漢方をしばらく飲んで採卵して、もしそれでも空胞が多いようでしたら、カウフマン療法で卵巣を完全に休めるという方法もあります。ピルを21日間使って生理を一度起こすのですが、それを1~2周期やって、卵巣を休めて元の状態に戻します。そこからあらためてアンタゴニスト法で排卵誘発を始めてみるといいと思います。


-- 体外受精した卵も分割が途中で止まってしまうということです。


徳岡先生: 胚盤胞にいかないから凍結できないということなのですね。新鮮胚移植も陰性だったということですが胚盤胞までいかなくてもDAY2、DAY3で一度凍結して、別の周期に移植したほうが妊娠率は上がると思います。年齢がお若く10個も採卵できたわけですから、エストロゲンの値は上がっています。内膜も影響を受けていますので、その周期に戻してしまうと着床率は悪くなってしまうのです。

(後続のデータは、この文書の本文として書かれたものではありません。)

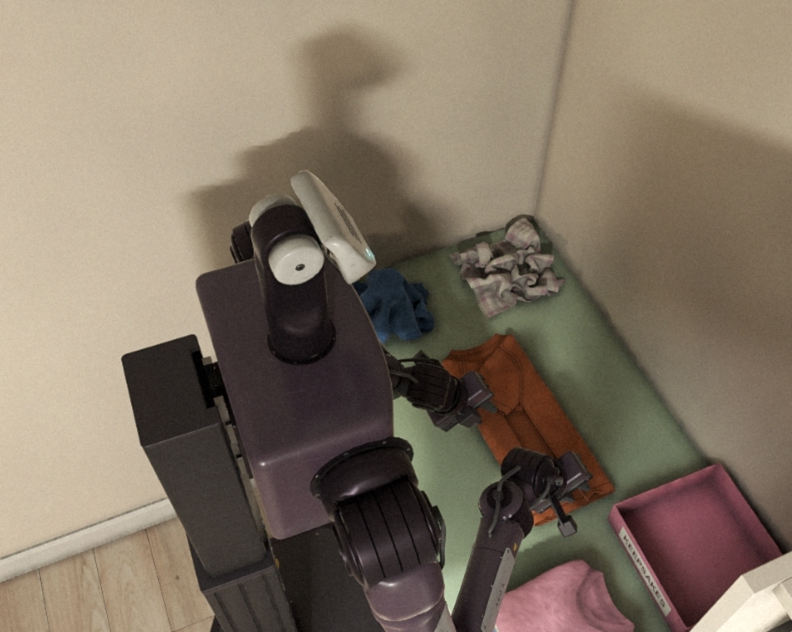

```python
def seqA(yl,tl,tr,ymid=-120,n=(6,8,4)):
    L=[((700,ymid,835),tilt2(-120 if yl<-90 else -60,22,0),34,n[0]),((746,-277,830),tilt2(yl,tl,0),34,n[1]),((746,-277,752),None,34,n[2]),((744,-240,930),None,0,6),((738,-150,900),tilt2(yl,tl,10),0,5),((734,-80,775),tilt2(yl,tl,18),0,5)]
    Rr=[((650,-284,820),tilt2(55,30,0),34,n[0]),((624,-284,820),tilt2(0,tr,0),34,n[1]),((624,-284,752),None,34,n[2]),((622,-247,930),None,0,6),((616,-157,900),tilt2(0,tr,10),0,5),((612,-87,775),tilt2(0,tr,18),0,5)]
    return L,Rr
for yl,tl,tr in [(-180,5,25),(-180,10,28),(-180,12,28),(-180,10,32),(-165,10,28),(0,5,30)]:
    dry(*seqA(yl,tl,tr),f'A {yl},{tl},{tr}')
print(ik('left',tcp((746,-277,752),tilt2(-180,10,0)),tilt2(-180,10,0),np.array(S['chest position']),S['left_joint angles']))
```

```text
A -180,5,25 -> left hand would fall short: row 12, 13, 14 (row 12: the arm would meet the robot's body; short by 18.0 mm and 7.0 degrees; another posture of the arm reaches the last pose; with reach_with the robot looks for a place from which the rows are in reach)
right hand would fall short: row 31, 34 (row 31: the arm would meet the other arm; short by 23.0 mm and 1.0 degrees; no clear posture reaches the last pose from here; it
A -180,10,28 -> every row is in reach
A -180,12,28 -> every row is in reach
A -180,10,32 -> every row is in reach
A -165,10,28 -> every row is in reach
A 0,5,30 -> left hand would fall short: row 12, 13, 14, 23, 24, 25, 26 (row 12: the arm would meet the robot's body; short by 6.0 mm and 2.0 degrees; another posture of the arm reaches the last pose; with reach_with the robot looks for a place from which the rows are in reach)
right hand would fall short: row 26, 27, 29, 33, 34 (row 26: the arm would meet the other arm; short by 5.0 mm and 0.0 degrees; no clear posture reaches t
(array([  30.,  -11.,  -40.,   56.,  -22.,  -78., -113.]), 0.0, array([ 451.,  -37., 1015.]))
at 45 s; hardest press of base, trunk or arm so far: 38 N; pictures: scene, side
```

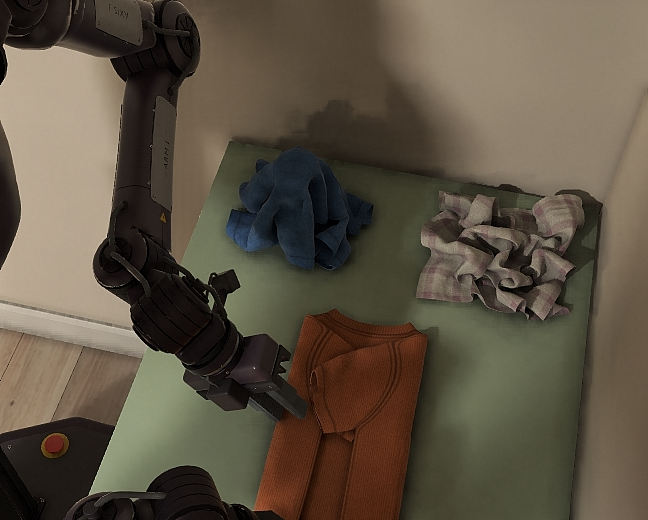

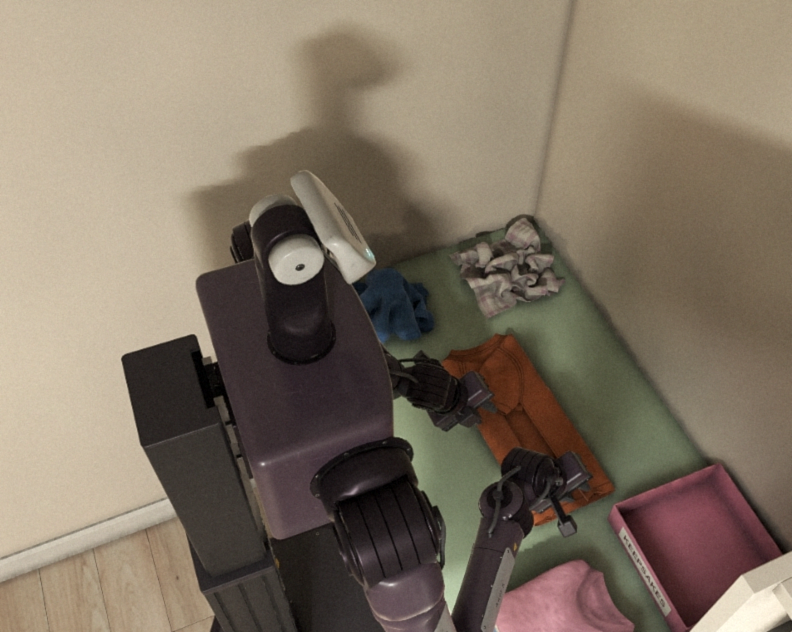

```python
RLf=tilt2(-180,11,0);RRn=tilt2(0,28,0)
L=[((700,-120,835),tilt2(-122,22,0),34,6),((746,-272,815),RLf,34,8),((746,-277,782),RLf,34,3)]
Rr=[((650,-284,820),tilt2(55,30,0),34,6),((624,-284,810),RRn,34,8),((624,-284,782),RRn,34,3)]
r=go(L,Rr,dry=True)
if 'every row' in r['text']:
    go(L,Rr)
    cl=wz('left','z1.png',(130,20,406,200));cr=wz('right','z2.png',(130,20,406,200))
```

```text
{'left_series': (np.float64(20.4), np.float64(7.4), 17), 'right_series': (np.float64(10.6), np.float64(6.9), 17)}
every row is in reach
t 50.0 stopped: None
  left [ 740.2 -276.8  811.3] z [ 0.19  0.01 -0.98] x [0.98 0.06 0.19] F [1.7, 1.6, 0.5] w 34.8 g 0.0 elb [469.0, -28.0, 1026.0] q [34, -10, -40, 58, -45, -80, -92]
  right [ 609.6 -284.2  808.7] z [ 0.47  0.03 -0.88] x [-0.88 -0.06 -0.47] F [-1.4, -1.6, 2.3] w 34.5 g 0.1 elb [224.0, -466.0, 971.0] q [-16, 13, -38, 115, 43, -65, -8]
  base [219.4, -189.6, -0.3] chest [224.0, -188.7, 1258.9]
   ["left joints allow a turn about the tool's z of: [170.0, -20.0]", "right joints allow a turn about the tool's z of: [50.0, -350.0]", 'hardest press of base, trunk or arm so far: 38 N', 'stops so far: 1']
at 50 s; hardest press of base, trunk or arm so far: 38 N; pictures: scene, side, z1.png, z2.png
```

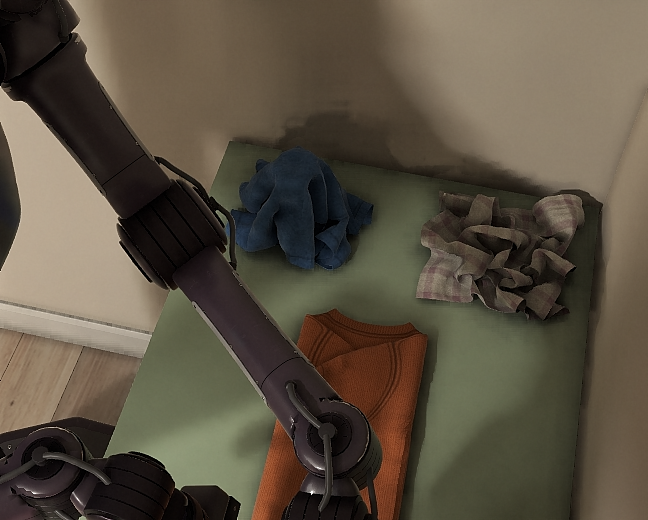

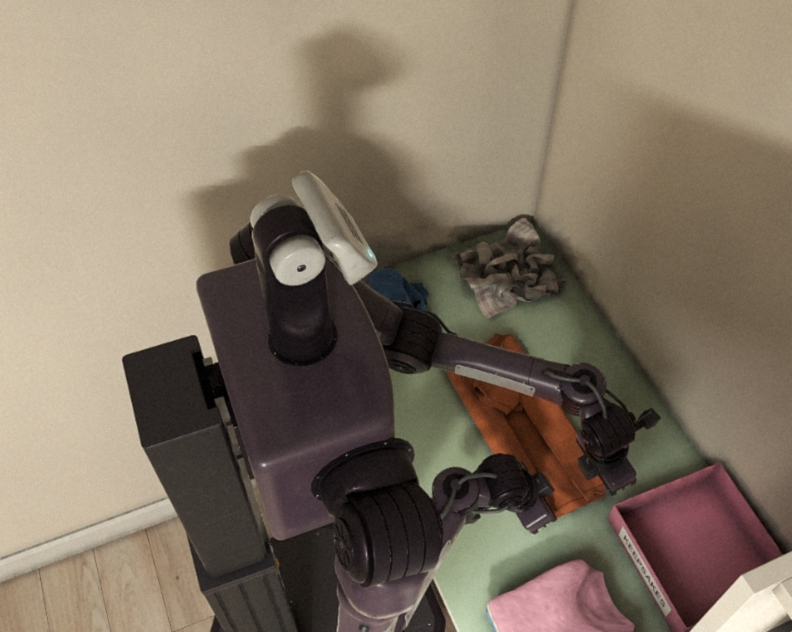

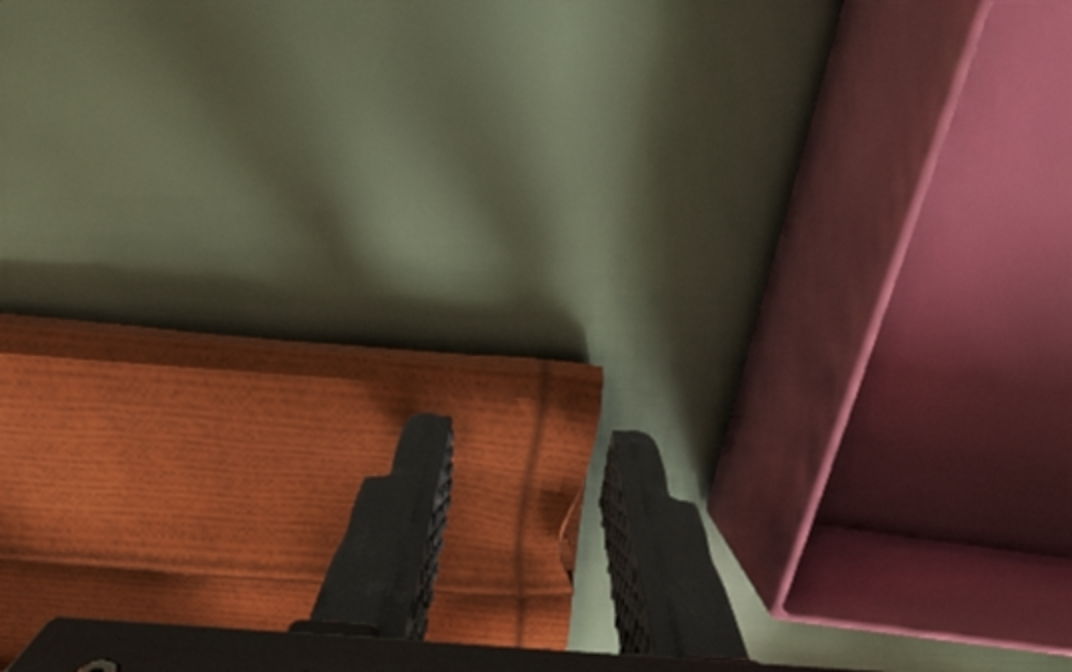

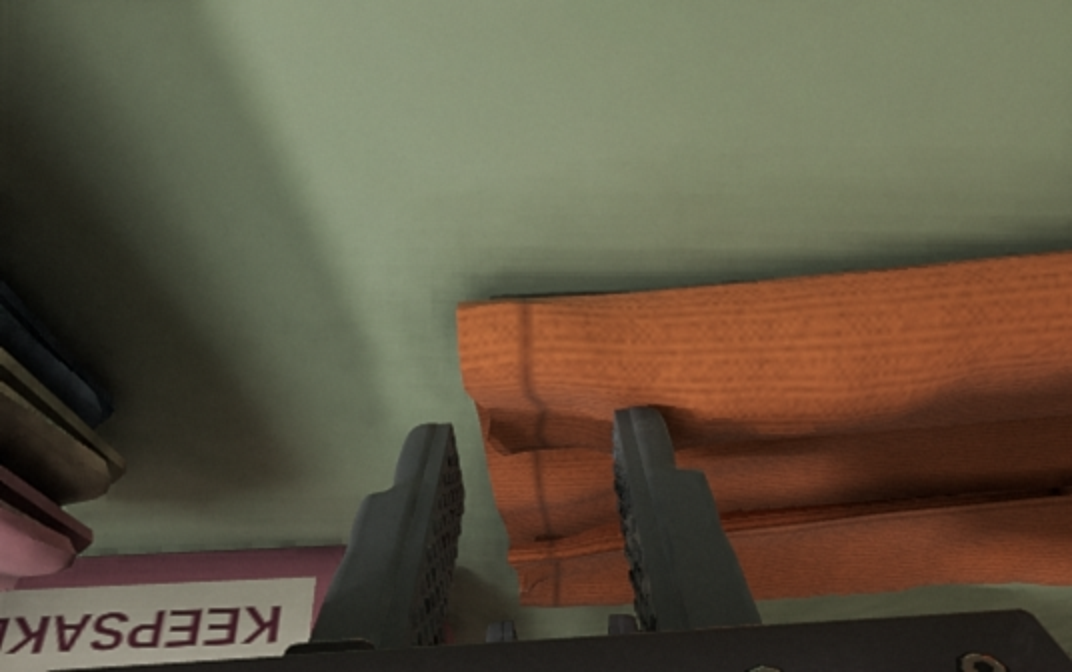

一般的には胚盤胞まで育てれば、良い卵だけが残って妊娠率が上がると考えられていますが、逆にそこまで持っていくリスクを報告した論文も出ています。どの段階で戻すかということには、クリニック独自のやり方があります。全例を初期胚で戻すというところもあるくらいですので、胚盤胞にあまりこだわりすぎなくてもよいのではないかと思います。当院でもDAY2、DAY3で戻すこともありますし、DAY4の桑実胚、DAY5の胚盤胞と患者さまによっていろいろな方法を行っています。

hachiさんはまだ28歳ですし、可能性は十分にあります。2回の体外受精で諦めることは全くないと思います。ただしAMHが38歳相当であるということを考えると、あまりゆっくりされずに治療を進められたほうがいいでしょう。




徳岡 晋先生


防衛医科大学校卒業。同校産婦人科学講座入局。自衛隊中央病院産婦人科勤務後、防衛医科大学校医学研究科に入学し、学位(医学博士)取得。2000 年より 木場公園クリニックに勤務。5 年間の勤務を経て2005 年に独立し、とくおかレディースクリニックを開設。A 型・みずがめ座。日の丸を背負ったサッカー日本代表の選手を応援するのが好きだという先生はW杯に続きアジア大会に夢中!ご自身は「6 年先の東京五輪までにフルマラソンを走れるように」を目標に、長距離ウォーキングに励んでいらっしゃいます。